State Rep. Ed DeLaney suggests he knows the problem facing Indiana’s institutions of higher learning.

”I understand math,” the Indianapolis Democrat told a recent meeting of the state budget committee. “We lost about 25,000 students from our public higher education in the last five or six years.”

According to a recent report from the Indiana Capital Chronicle, data released last year showed that only half of Indiana’s 2020 high school graduates pursued some form of education beyond high school. The rate had dropped for five consecutive years, and the 2020 rate was the lowest in recent history.

What’s worse, the numbers showed only two thirds of the high school graduates who went on to college were on track to complete a degree.

Legislators took steps in their most recent session to improve the statistics, mandating automatic enrollment for eligible students in the 21st Century Scholars program and requiring all high school seniors to complete the Free Application for Federal Student Aid to determine their eligibility for grants and scholarships.

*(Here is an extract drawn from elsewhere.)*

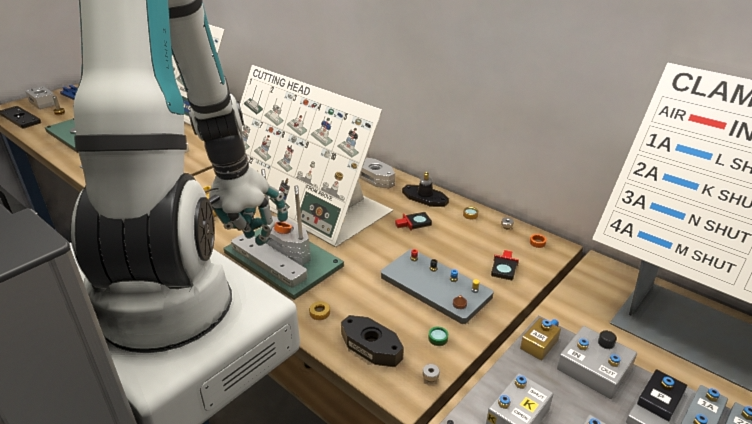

State Sen. Fady Qaddoura, another Indianapolis Democrat, thinks the Indiana Commission for Higher Education should be doing more to find out why so many Hoosier students aren’t getting college degrees.

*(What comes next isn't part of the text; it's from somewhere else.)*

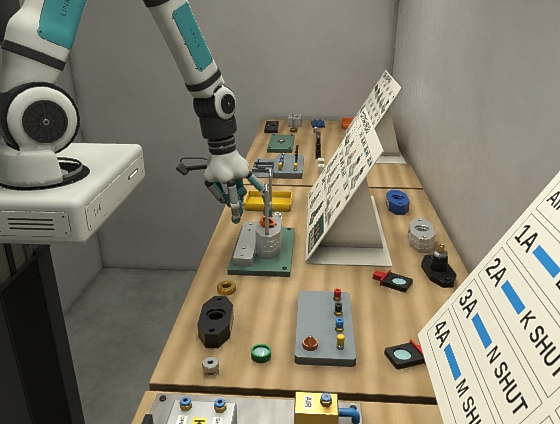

“If you ask me about the one major policy that keeps me up at night,” he said, “it would be the state’s difficulty of not being able to improve these statistics, because our economy is dependent on those students graduating.”

DeLaney has a suggestion.

“In normal market thoughts, we would be lowering the tuition,” he said.

He’s talking about Economics 101: When demand drops, so should the price.

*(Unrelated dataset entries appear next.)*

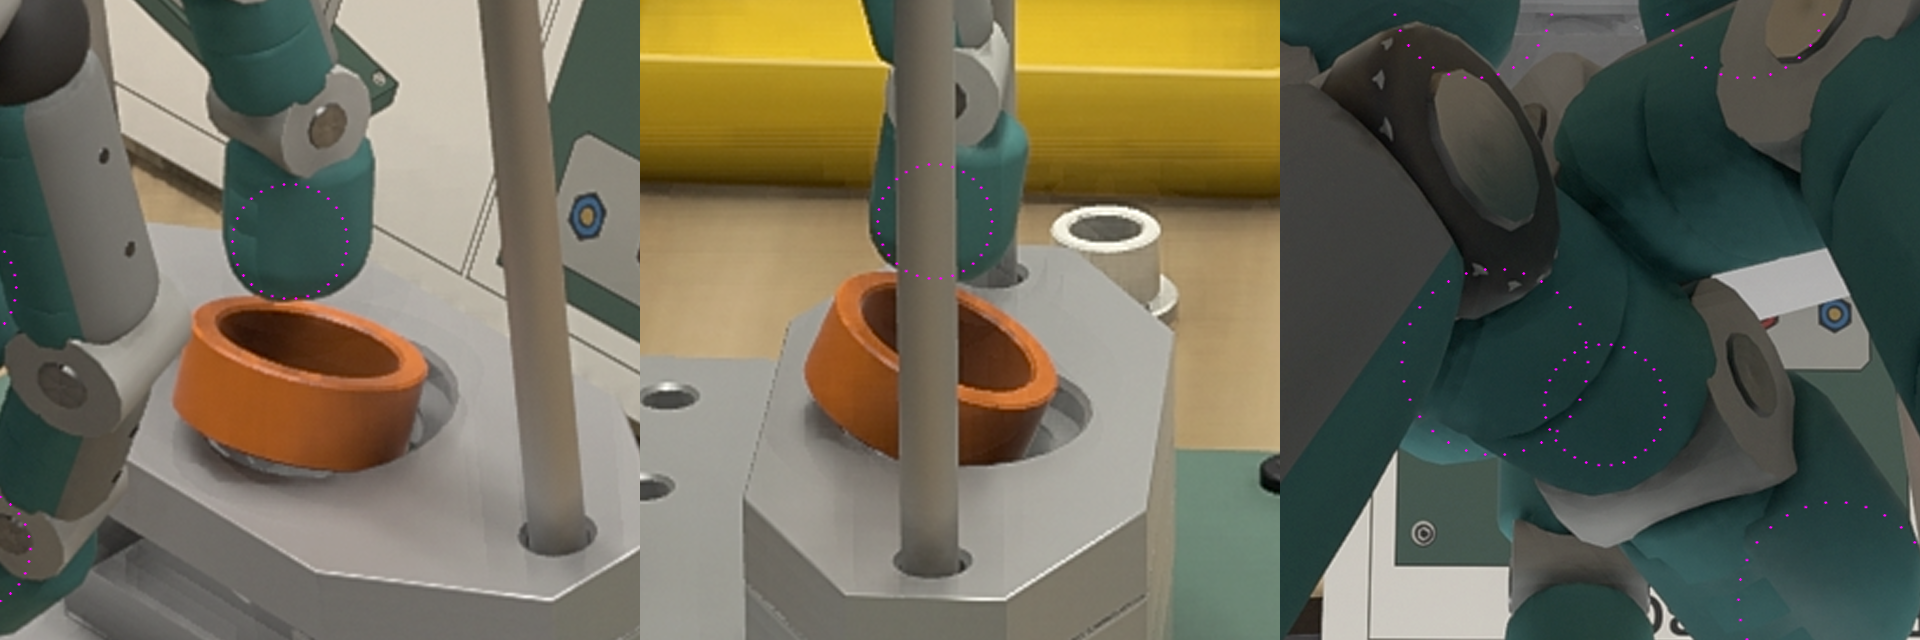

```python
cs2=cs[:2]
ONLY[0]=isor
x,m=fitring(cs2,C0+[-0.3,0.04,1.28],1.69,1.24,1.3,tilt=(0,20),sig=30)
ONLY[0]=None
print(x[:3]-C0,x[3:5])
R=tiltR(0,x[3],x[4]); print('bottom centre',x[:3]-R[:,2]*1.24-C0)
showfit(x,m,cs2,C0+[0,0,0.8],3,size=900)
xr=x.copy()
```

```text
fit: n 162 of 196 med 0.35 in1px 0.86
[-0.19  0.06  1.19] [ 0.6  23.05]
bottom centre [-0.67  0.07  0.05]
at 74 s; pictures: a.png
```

Instead, nearly all of the state’s publicly supported colleges and universities are actually raising tuition.

Those costs at Indiana University, Ball State University, Indiana State University, the University of Southern Indiana, Vincennes University and Ivy Tech Community College are all set to go up the next two years.

Conspicuously missing from that list is Purdue University, which plans to continue a decade-long freeze on tuition and fees at $9,992 a year. The cost of attending Purdue, a school that has earned national recognition for its academics, is already cheaper than the cost of attending IU and Ball State, and it’ll soon be cheaper than Indiana State as well.

During the recent budget committee meeting, the commission discussed financial incentives it had developed for colleges to boost enrollment. DeLaney wasn’t impressed.

“So what’s wrong with lowering tuition?” he asked. “I think we have great schools, and our customers aren’t showing up.”

They are showing up at Purdue, where enrollment reached an all-time high of 50,884 last fall.

That might suggest that one step in solving the enrollment challenge would be a visit to West Lafayette to learn what the folks at Purdue have figured out that the state’s other institutions of higher learning could replicate.

Keeping a lid on tuition would be one suggestion, but it might not be the only one. We’re not suggesting that Purdue has all of the answers, but from outward appearances, it would seem to have at least a few.